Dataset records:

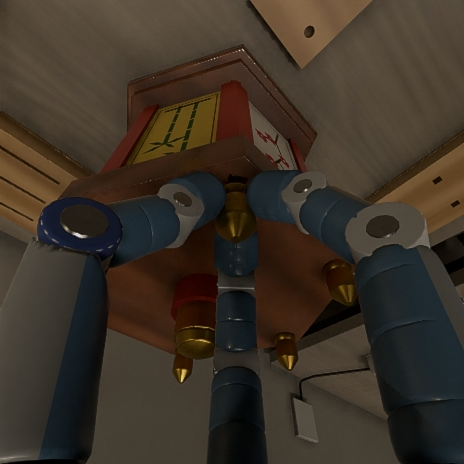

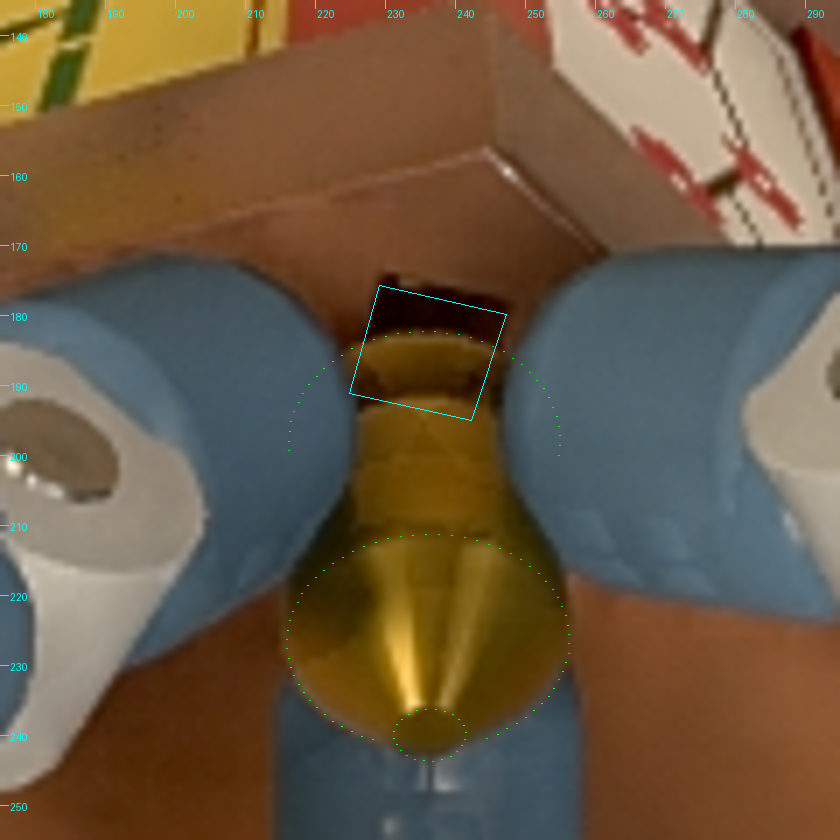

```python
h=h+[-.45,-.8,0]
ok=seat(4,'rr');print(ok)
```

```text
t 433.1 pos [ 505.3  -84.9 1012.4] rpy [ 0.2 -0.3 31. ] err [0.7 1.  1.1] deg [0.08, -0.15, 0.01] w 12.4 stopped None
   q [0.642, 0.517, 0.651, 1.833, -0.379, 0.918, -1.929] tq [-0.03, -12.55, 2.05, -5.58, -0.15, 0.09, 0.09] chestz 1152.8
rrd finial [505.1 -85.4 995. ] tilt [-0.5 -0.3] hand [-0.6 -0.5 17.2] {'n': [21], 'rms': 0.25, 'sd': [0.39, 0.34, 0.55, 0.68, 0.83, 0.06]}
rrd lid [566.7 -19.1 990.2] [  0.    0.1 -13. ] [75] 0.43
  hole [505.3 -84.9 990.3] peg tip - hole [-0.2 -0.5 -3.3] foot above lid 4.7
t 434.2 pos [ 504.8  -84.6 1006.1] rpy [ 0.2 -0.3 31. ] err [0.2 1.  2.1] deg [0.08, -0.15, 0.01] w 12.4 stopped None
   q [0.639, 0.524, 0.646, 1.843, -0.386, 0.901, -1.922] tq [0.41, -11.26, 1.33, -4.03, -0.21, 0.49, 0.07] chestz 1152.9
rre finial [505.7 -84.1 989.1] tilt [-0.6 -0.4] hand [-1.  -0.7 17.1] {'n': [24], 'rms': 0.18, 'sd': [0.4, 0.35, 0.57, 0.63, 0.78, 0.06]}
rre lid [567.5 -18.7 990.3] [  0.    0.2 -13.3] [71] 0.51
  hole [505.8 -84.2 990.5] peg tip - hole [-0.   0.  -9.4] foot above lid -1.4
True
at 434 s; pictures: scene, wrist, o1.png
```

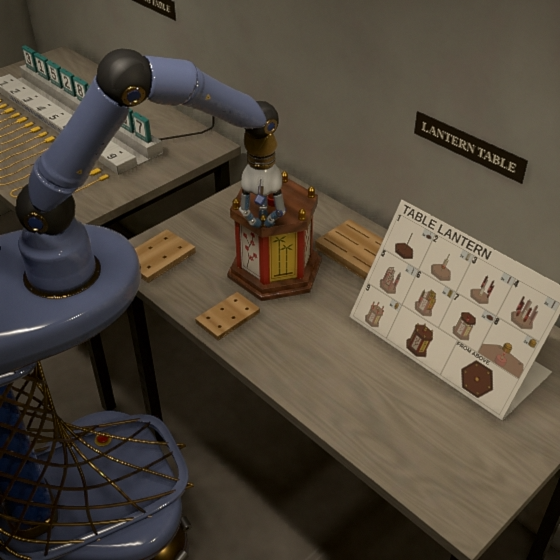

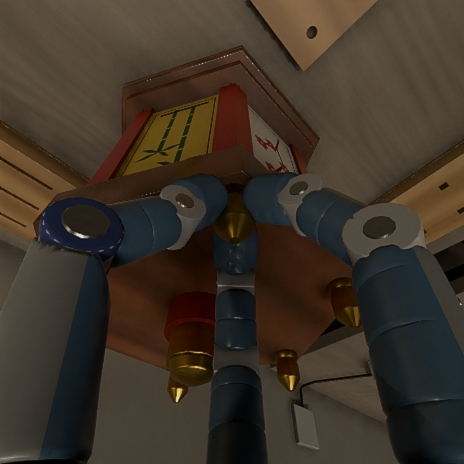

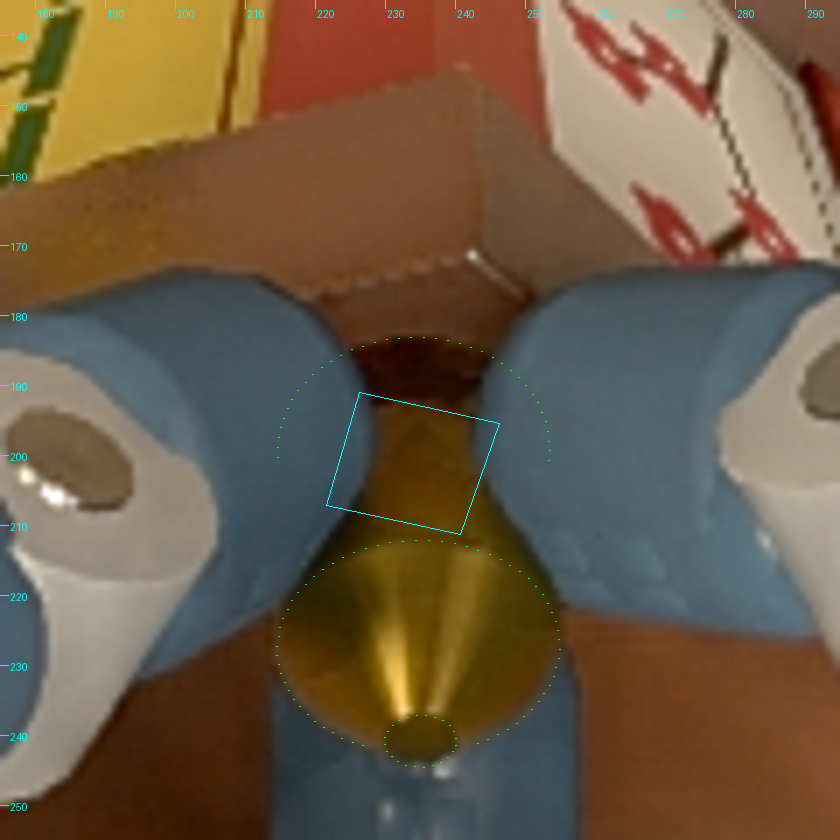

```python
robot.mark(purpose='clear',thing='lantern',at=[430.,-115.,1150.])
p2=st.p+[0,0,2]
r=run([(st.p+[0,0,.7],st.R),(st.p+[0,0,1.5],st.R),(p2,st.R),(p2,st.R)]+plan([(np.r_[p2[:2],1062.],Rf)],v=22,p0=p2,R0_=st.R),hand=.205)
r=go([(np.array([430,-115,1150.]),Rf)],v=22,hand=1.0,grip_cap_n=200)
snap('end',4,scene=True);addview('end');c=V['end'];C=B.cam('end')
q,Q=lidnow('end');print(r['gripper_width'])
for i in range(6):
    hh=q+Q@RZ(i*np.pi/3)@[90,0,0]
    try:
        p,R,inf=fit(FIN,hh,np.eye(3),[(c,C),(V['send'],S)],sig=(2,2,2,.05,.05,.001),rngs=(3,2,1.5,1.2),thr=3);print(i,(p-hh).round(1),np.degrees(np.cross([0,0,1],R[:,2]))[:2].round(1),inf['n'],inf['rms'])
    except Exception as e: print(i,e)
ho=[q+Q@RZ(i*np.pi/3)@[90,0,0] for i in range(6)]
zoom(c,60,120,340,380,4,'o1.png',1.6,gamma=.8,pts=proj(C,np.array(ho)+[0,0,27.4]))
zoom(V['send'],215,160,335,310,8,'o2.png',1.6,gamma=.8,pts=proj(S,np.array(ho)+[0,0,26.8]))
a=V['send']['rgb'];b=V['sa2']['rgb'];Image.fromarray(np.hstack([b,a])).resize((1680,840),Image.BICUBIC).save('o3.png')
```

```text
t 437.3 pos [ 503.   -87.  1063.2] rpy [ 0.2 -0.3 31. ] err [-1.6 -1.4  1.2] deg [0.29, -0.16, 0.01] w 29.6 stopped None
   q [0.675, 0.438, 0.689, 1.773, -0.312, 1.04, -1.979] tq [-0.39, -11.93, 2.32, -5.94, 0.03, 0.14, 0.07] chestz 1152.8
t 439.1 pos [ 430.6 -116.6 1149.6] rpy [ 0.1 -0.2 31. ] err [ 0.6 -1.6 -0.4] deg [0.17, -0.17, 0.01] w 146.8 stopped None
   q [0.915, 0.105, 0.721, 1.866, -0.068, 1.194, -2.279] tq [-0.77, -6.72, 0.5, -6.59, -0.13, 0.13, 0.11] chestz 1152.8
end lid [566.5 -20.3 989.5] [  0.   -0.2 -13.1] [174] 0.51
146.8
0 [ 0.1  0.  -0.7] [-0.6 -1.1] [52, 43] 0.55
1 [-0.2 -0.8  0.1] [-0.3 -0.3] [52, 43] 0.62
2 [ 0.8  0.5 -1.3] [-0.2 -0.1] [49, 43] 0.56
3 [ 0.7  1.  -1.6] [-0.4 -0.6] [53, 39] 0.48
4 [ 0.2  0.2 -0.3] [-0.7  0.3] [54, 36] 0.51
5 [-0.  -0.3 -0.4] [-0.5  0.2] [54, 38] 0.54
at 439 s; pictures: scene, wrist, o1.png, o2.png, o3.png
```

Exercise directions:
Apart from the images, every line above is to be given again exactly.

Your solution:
```python
h=h+[-.45,-.8,0]
ok=seat(4,'rr');print(ok)
```

```text
t 433.1 pos [ 505.3  -84.9 1012.4] rpy [ 0.2 -0.3 31. ] err [0.7 1.  1.1] deg [0.08, -0.15, 0.01] w 12.4 stopped None
   q [0.642, 0.517, 0.651, 1.833, -0.379, 0.918, -1.929] tq [-0.03, -12.55, 2.05, -5.58, -0.15, 0.09, 0.09] chestz 1152.8
rrd finial [505.1 -85.4 995. ] tilt [-0.5 -0.3] hand [-0.6 -0.5 17.2] {'n': [21], 'rms': 0.25, 'sd': [0.39, 0.34, 0.55, 0.68, 0.83, 0.06]}
rrd lid [566.7 -19.1 990.2] [  0.    0.1 -13. ] [75] 0.43
  hole [505.3 -84.9 990.3] peg tip - hole [-0.2 -0.5 -3.3] foot above lid 4.7
t 434.2 pos [ 504.8  -84.6 1006.1] rpy [ 0.2 -0.3 31. ] err [0.2 1.  2.1] deg [0.08, -0.15, 0.01] w 12.4 stopped None
   q [0.639, 0.524, 0.646, 1.843, -0.386, 0.901, -1.922] tq [0.41, -11.26, 1.33, -4.03, -0.21, 0.49, 0.07] chestz 1152.9
rre finial [505.7 -84.1 989.1] tilt [-0.6 -0.4] hand [-1.  -0.7 17.1] {'n': [24], 'rms': 0.18, 'sd': [0.4, 0.35, 0.57, 0.63, 0.78, 0.06]}
rre lid [567.5 -18.7 990.3] [  0.    0.2 -13.3] [71] 0.51
  hole [505.8 -84.2 990.5] peg tip - hole [-0.   0.  -9.4] foot above lid -1.4
True
at 434 s; pictures: scene, wrist, o1.png
```




```python
robot.mark(purpose='clear',thing='lantern',at=[430.,-115.,1150.])
p2=st.p+[0,0,2]
r=run([(st.p+[0,0,.7],st.R),(st.p+[0,0,1.5],st.R),(p2,st.R),(p2,st.R)]+plan([(np.r_[p2[:2],1062.],Rf)],v=22,p0=p2,R0_=st.R),hand=.205)
r=go([(np.array([430,-115,1150.]),Rf)],v=22,hand=1.0,grip_cap_n=200)
snap('end',4,scene=True);addview('end');c=V['end'];C=B.cam('end')
q,Q=lidnow('end');print(r['gripper_width'])
for i in range(6):
    hh=q+Q@RZ(i*np.pi/3)@[90,0,0]
    try:
        p,R,inf=fit(FIN,hh,np.eye(3),[(c,C),(V['send'],S)],sig=(2,2,2,.05,.05,.001),rngs=(3,2,1.5,1.2),thr=3);print(i,(p-hh).round(1),np.degrees(np.cross([0,0,1],R[:,2]))[:2].round(1),inf['n'],inf['rms'])
    except Exception as e: print(i,e)
ho=[q+Q@RZ(i*np.pi/3)@[90,0,0] for i in range(6)]
zoom(c,60,120,340,380,4,'o1.png',1.6,gamma=.8,pts=proj(C,np.array(ho)+[0,0,27.4]))
zoom(V['send'],215,160,335,310,8,'o2.png',1.6,gamma=.8,pts=proj(S,np.array(ho)+[0,0,26.8]))
a=V['send']['rgb'];b=V['sa2']['rgb'];Image.fromarray(np.hstack([b,a])).resize((1680,840),Image.BICUBIC).save('o3.png')
```

```text
t 437.3 pos [ 503.   -87.  1063.2] rpy [ 0.2 -0.3 31. ] err [-1.6 -1.4  1.2] deg [0.29, -0.16, 0.01] w 29.6 stopped None
   q [0.675, 0.438, 0.689, 1.773, -0.312, 1.04, -1.979] tq [-0.39, -11.93, 2.32, -5.94, 0.03, 0.14, 0.07] chestz 1152.8
t 439.1 pos [ 430.6 -116.6 1149.6] rpy [ 0.1 -0.2 31. ] err [ 0.6 -1.6 -0.4] deg [0.17, -0.17, 0.01] w 146.8 stopped None
   q [0.915, 0.105, 0.721, 1.866, -0.068, 1.194, -2.279] tq [-0.77, -6.72, 0.5, -6.59, -0.13, 0.13, 0.11] chestz 1152.8
end lid [566.5 -20.3 989.5] [  0.   -0.2 -13.1] [174] 0.51
146.8
0 [ 0.1  0.  -0.7] [-0.6 -1.1] [52, 43] 0.55
1 [-0.2 -0.8  0.1] [-0.3 -0.3] [52, 43] 0.62
2 [ 0.8  0.5 -1.3] [-0.2 -0.1] [49, 43] 0.56
3 [ 0.7  1.  -1.6] [-0.4 -0.6] [53, 39] 0.48
4 [ 0.2  0.2 -0.3] [-0.7  0.3] [54, 36] 0.51
5 [-0.  -0.3 -0.4] [-0.5  0.2] [54, 38] 0.54
at 439 s; pictures: scene, wrist, o1.png, o2.png, o3.png
```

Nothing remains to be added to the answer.